Yapılan araştırmalara göre Türkiye, dünyanın 18. büyük ekonomisine sahip ülkesidir. OECD (Ekonomik İşbirliği ve Kalkınma Teşkilatı) raporuna göre Türkiye, dünya işsizlik sıralamasında 6. sırada yer alıyor. Dünyanın en büyük 20 ekonomisi arasında bulunan ülkede işsizliğin oldukça yüksek, insanların refah düzeyinin bu kadar düşük olması büyük bir çelişki değil mi?
Ülkede işsizlik her geçen yıl daha da artmaktadır. Türkiye İstatistik Kurumu (TÜİK) verilerine göre, Mart 2017’de toplam işsizlik oranı geçen yıla göre %1,6 artarak %11,7’ye yükseldi. Genç nüfusta işsizlik oranı ise daha iç karartıcı durumda. 15-24 yaş arası toplam genç nüfusta işsizlik oranı %3,5’lik artışla %22,6 oldu. Bu genç nüfus içinde üniversite mezunu olanların işsizlik oranı %13,9 puanla oldukça yüksek. Bu durumu somutlayacak olursak, 982 bin üniversite mezunu diplomaları ellerinde iş arıyor. Yani şu anda her 5 gençten birisi işsiz dolaşıyor. Okullarını bitirip iş aramaya başlayan gençler, bin bir türlü zorlukla karşılaşıyor. Bunlar arasında en yaygın sorun ise işverenlerin iş tecrübesi araması. Tüm iş görüşmelerinde gençlere “daha önce nerelerde çalıştınız?”, “kaç yıllık iş deneyiminiz var?” benzeri sorular soruluyor. Üniversiteyi yeni bitirmiş bir gençte iş tecrübesi aranması, yoğun işsizlik nedeniyledir ve patronların bahanesidir.
Gençler hayatlarının onlarca yılını okul sıralarında dirsek çürüterek geçiriyor.
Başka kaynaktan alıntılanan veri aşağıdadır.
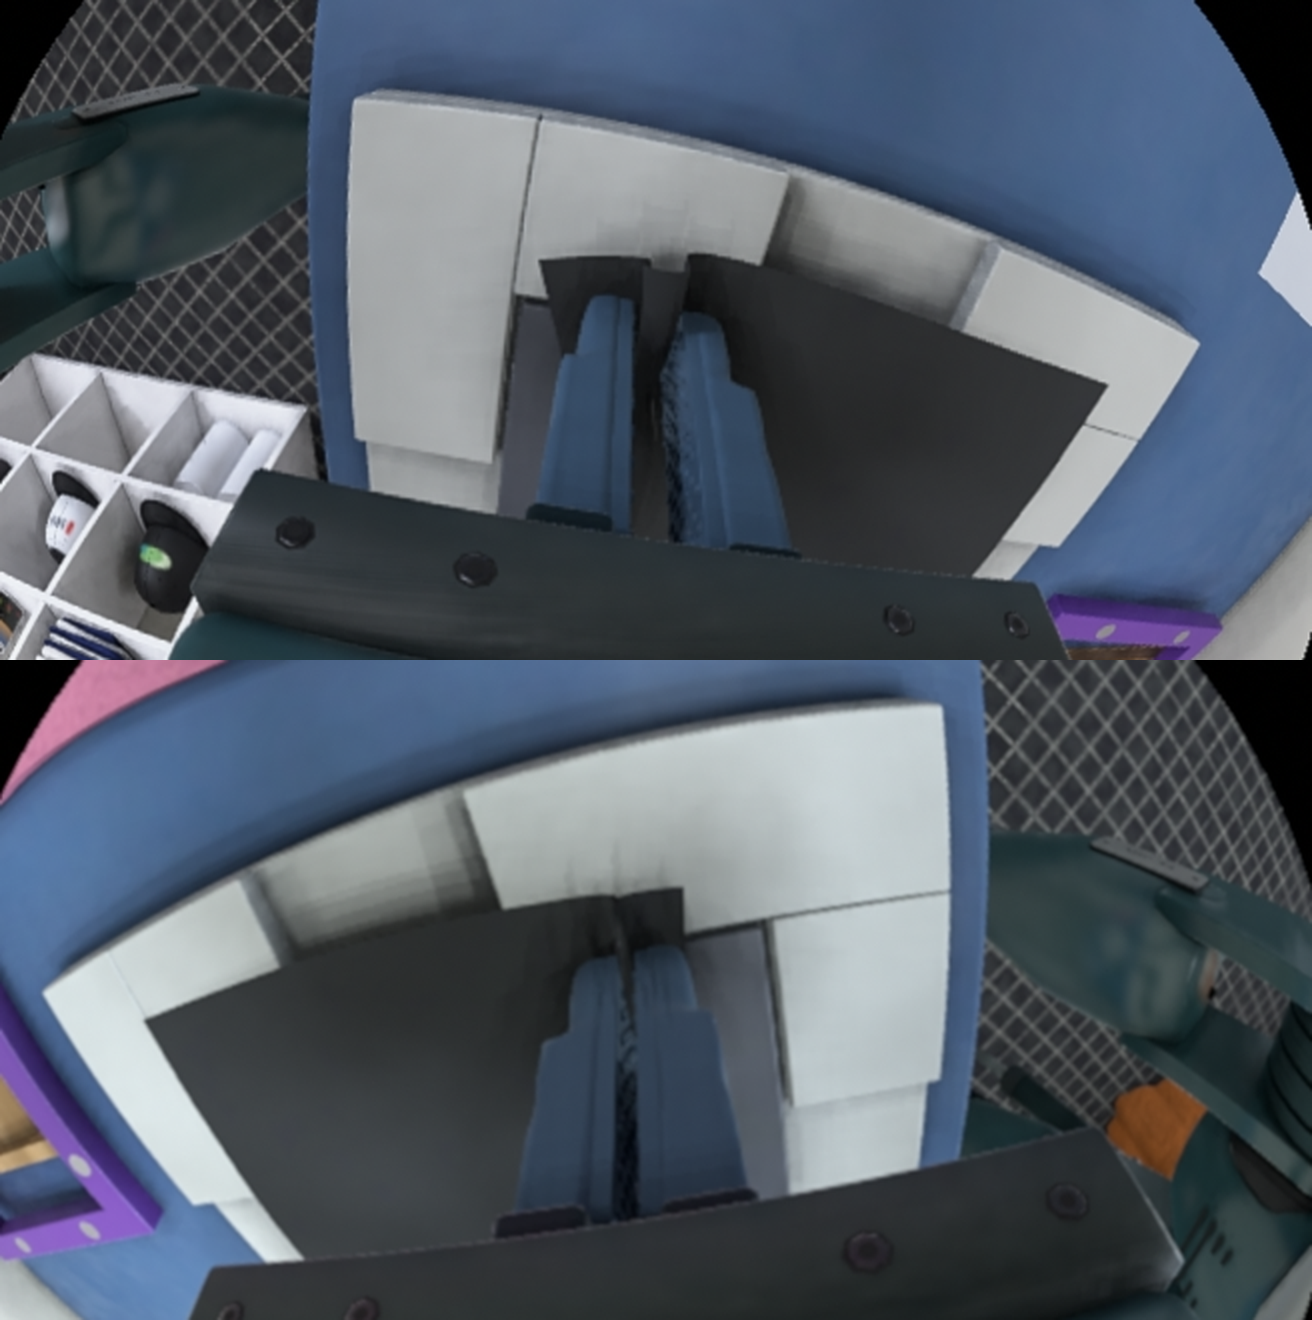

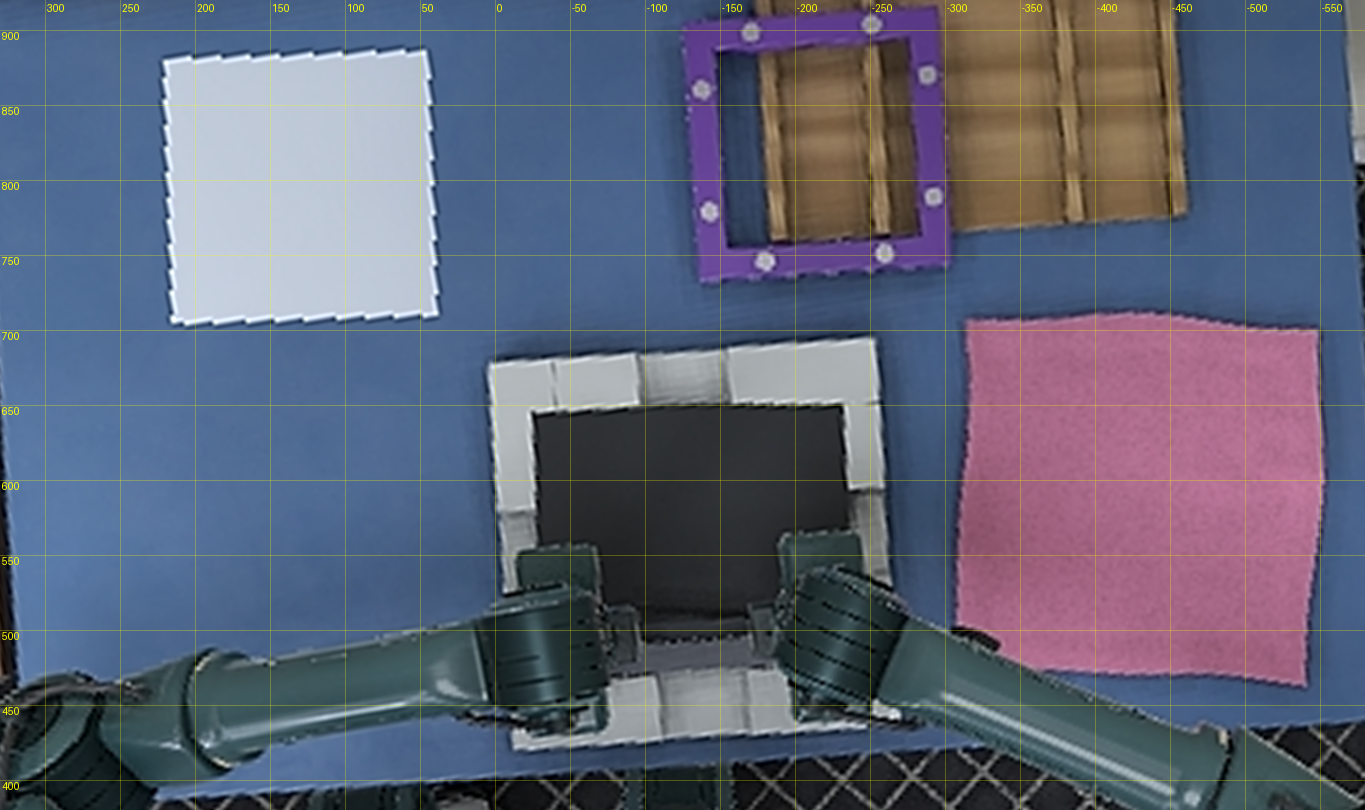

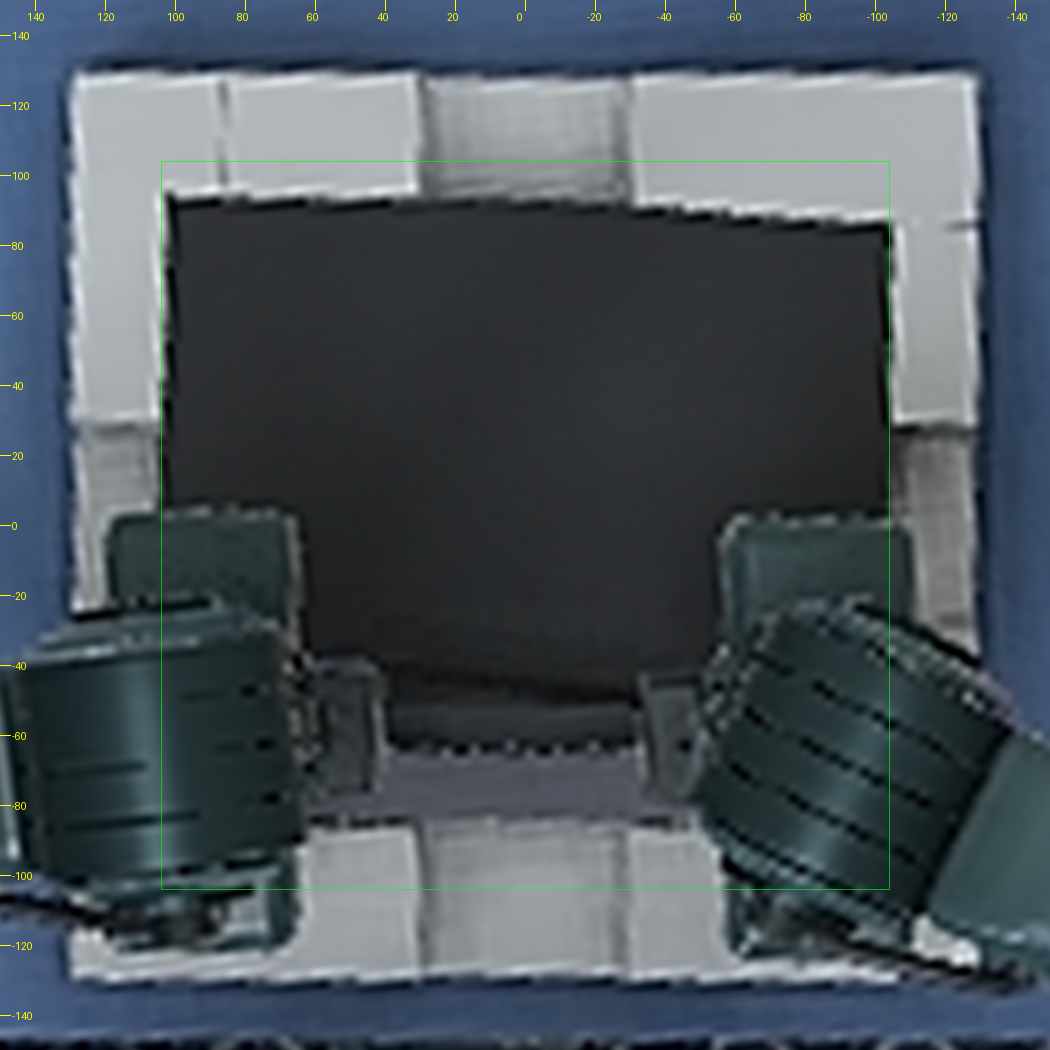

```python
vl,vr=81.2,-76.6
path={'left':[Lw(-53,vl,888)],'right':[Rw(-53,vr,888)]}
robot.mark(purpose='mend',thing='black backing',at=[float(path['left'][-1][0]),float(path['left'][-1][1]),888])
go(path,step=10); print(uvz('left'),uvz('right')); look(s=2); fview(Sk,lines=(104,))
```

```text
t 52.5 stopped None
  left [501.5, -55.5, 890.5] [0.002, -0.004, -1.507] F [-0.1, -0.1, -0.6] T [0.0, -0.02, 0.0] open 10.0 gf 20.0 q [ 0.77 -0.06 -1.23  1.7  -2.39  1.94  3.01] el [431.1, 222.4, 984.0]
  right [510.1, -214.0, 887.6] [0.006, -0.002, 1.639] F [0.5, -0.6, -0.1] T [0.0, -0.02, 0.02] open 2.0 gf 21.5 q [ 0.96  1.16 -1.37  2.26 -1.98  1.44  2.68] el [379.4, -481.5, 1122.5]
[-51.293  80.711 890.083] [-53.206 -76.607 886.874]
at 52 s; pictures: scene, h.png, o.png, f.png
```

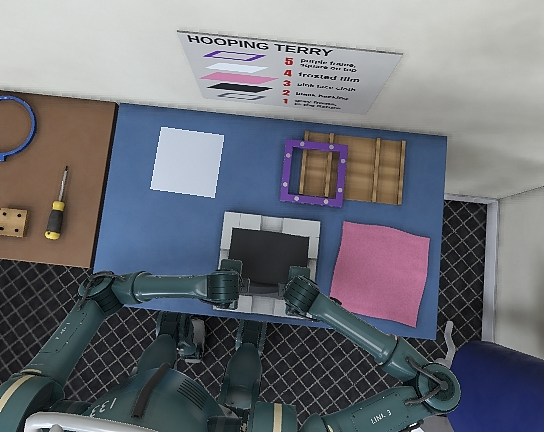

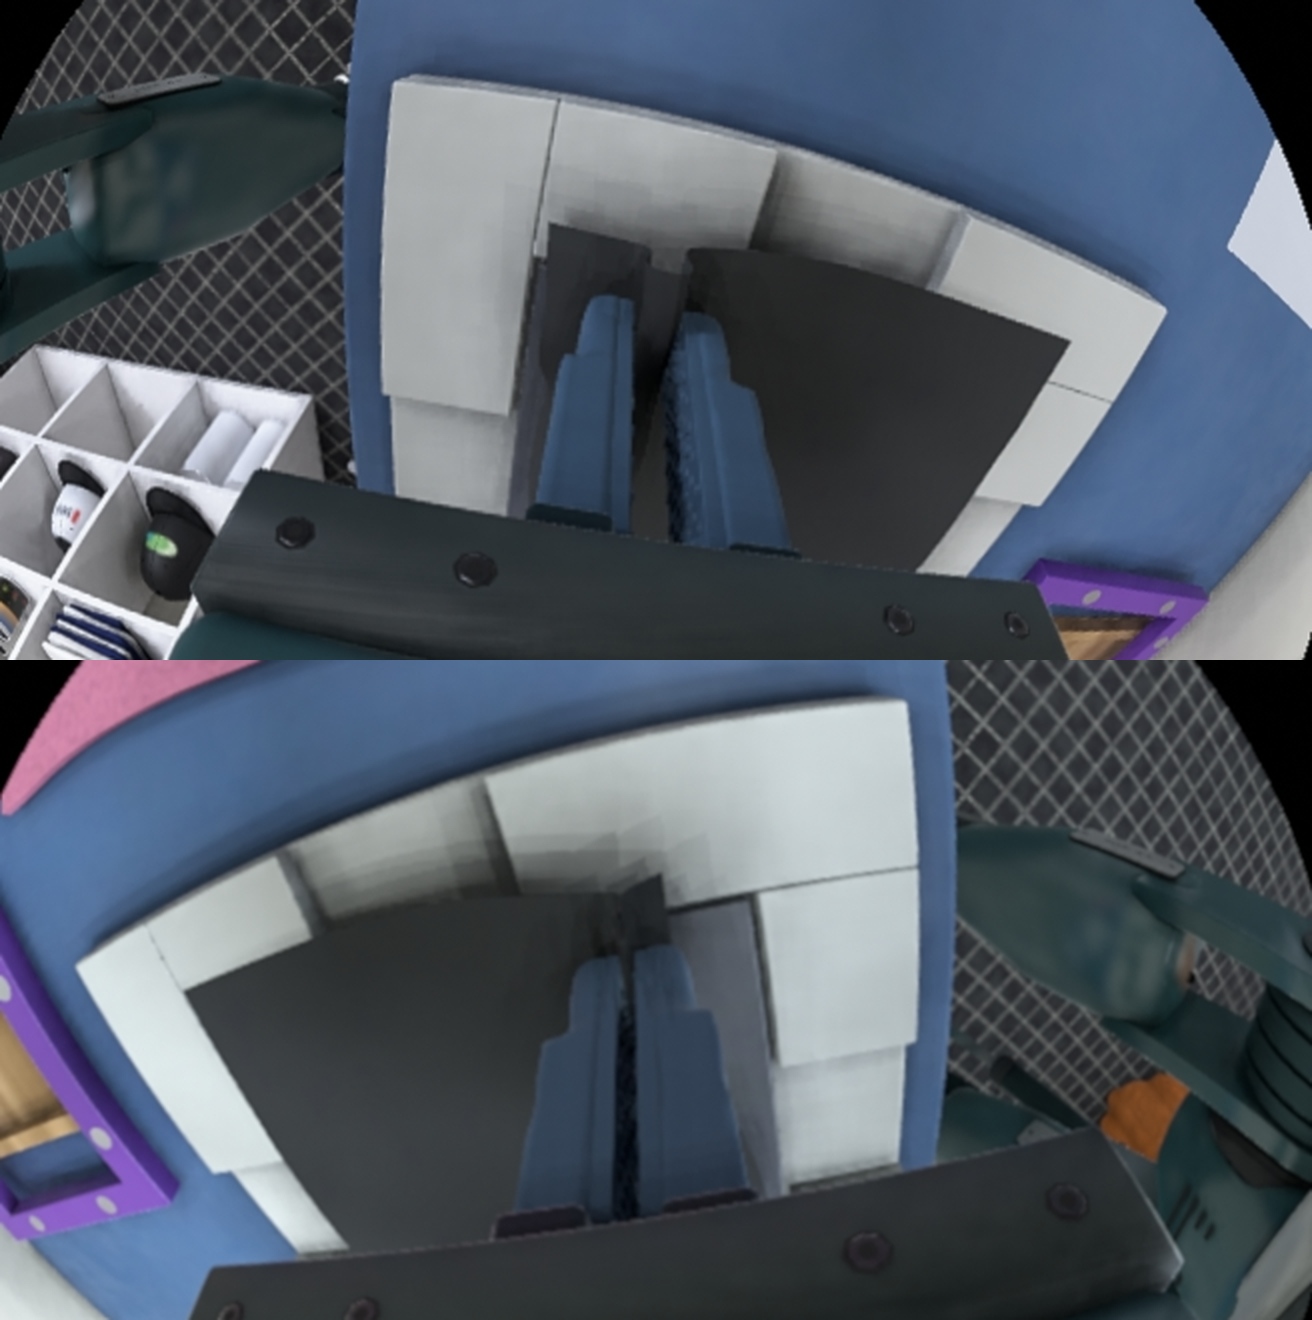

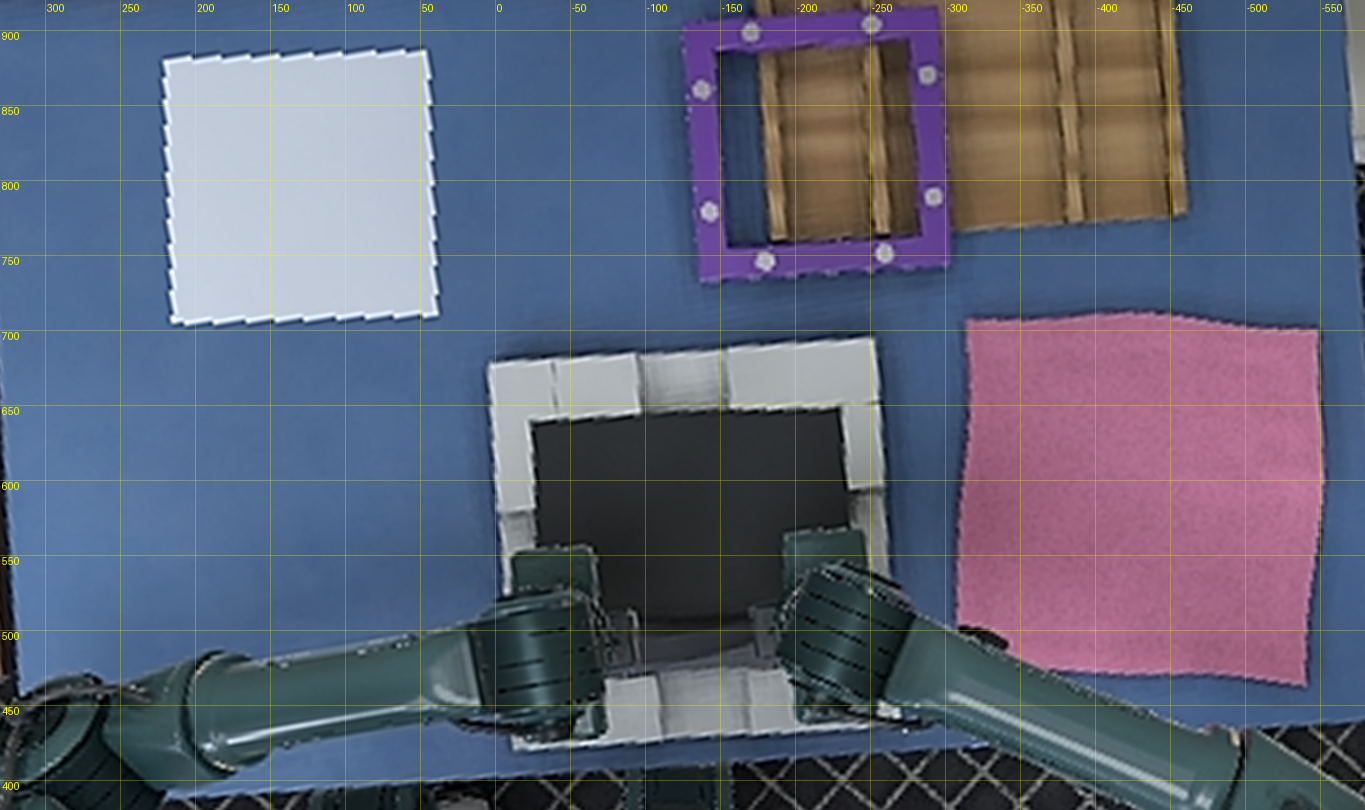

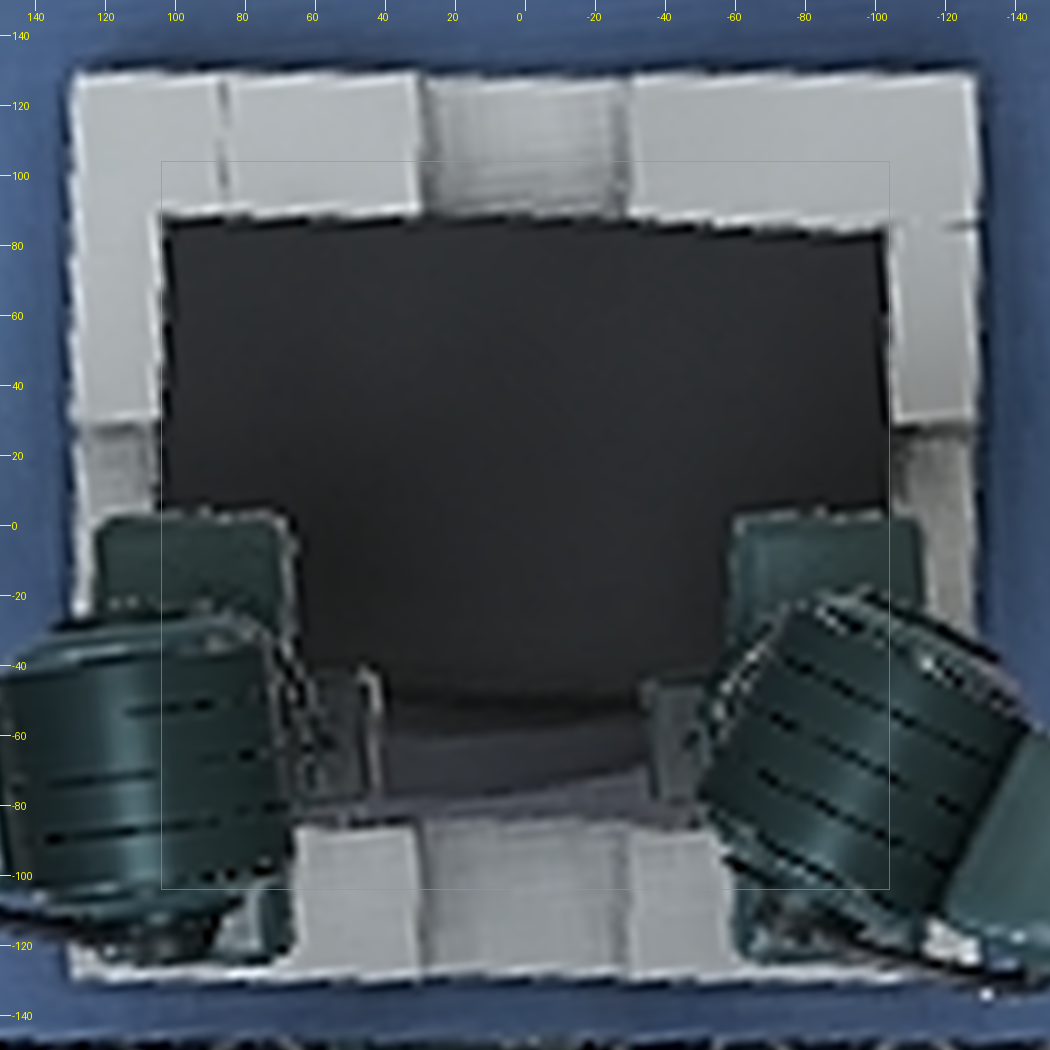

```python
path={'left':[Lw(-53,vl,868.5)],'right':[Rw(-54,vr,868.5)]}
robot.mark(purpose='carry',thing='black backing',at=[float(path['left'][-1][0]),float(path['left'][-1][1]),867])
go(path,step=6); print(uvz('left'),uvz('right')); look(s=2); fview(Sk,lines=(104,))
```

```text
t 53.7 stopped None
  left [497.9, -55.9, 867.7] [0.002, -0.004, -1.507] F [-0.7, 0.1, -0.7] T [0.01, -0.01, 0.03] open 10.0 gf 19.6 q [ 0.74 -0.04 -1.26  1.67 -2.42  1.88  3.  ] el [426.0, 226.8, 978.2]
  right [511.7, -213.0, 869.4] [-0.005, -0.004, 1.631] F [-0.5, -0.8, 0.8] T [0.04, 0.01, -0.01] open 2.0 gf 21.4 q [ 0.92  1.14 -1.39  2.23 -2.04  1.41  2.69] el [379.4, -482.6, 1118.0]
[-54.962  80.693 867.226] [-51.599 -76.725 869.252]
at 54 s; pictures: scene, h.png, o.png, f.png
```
Okul bittiğinde ise tecrübesiz olduklarından ya işe alınmıyor ya da buldukları işte devam edebilmek için patronların bütün dayatmalarını kabul etmek zorunda kalıyorlar. İş bulamayan üniversite mezunu binlerce genç, kendi mesleği dışında işlerde çalışmak mecburiyetinde kalıyor. Güvencesizliğe, her an işini kaybetme korkusuna sürükleniyor. Bu durum gençleri intiharlara sürüklüyor, sosyal yıkımlara yol açıyor. Özellikle bu durum gençlerin geleceğe dair umutlarını kaybetmesine neden oluyor.
AKP hükümeti geçtiğimiz yıl “İstihdam Seferberliği” adı altında gençlere İŞKUR üzerinden iş bulabileceklerini duyurmuştu. “Gençlerimiz işsiz kalmayacak” diyerek başlatılan bu seferberlikle daha önce hiç çalışmamış, taptaze gençler işe alınıyor. Tabii ki bunu gençliği çok düşündüğü için değil, yaş dolayısıyla uzun çalışma saatlerine, fiziksel olarak zor çalışma koşullarına daha elverişli oldukları için yapıyor. Üstelik İŞKUR’un İşbaşı Eğitim Programı ile işe alınan gençlerin maaşları 6 ay boyunca yine işçilerin maaşından kesilerek biriken işsizlik fonundan karşılanıyor. Ayrıca bu 6 ay süresince işçilerin sigorta primi yatmıyor. Yani bir taşla birçok kuş vurmuş oluyorlar. Hükümetin sunduğu “çözüm” işsizliğe ilaç olmuyor. Çünkü 6 ayın sonunda patron istemezse anında bu işçileri işten çıkarabiliyor. Genç işçiler iliğine kadar sömürülüp tekrar işsizliğe mahkûm ediliyor.
Zor koşullar altında okutulan veya küçücük yaşta çalışmak zorunda kalan gençlerin durumu ortadadır. Bu düzen böyle devam ettikçe patronlar üzerimizde hüküm sürmeye devam edecekler. Onlar gençleri, enerjileri fazla, çok çalışır, yorulmazlar diye işe alıyorlar. Fakat biz gücümüzü onları zengin etmek için değil onların düzenini yok etmek için kullanmalıyız. Örgütlenip gücümüze güç katalım. Kapitalizmin mezarını kendi ellerimizle kazalım.